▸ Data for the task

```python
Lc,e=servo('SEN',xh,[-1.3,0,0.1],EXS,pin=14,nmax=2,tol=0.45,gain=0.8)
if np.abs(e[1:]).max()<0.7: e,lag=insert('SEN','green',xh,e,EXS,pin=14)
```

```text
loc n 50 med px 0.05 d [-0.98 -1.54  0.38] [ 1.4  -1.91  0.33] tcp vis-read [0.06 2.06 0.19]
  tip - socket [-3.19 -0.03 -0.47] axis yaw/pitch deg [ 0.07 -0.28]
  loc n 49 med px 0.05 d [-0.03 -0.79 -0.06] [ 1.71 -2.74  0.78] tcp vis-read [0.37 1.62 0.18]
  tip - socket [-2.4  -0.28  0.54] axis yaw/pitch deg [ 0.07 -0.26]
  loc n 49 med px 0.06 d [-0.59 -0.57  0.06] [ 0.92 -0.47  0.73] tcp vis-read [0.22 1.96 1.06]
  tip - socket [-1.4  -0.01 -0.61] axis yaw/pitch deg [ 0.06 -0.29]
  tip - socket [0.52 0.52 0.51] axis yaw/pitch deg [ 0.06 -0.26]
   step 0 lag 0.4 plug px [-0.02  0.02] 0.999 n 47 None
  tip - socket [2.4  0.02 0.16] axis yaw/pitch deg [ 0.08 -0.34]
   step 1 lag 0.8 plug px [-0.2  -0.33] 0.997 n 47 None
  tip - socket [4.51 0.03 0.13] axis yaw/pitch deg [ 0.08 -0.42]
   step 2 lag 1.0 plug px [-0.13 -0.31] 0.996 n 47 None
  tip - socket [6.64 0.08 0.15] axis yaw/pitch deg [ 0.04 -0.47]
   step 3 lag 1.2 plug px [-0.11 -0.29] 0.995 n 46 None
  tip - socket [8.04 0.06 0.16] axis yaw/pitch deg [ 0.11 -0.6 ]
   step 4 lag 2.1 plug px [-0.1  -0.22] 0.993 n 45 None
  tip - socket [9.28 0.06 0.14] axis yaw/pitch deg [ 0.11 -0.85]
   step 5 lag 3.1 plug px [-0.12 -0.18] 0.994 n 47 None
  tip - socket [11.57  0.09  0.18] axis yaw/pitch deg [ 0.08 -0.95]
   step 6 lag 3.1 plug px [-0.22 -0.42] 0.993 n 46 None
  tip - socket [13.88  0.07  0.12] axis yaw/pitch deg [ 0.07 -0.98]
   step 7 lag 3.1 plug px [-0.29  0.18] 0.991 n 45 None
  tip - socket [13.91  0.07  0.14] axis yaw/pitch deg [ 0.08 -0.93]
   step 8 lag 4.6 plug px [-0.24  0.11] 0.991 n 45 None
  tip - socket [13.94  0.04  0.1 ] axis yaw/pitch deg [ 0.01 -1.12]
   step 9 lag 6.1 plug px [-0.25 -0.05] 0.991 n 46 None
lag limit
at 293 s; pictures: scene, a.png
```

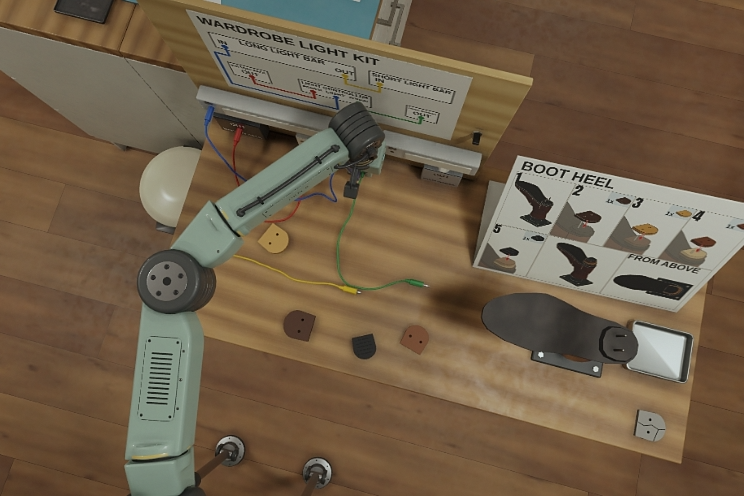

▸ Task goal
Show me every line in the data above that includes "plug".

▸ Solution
   step 0 lag 0.4 plug px [-0.02  0.02] 0.999 n 47 None
   step 1 lag 0.8 plug px [-0.2  -0.33] 0.997 n 47 None
   step 2 lag 1.0 plug px [-0.13 -0.31] 0.996 n 47 None
   step 3 lag 1.2 plug px [-0.11 -0.29] 0.995 n 46 None
   step 4 lag 2.1 plug px [-0.1  -0.22] 0.993 n 45 None
   step 5 lag 3.1 plug px [-0.12 -0.18] 0.994 n 47 None
   step 6 lag 3.1 plug px [-0.22 -0.42] 0.993 n 46 None
   step 7 lag 3.1 plug px [-0.29  0.18] 0.991 n 45 None
   step 8 lag 4.6 plug px [-0.24  0.11] 0.991 n 45 None
   step 9 lag 6.1 plug px [-0.25 -0.05] 0.991 n 46 None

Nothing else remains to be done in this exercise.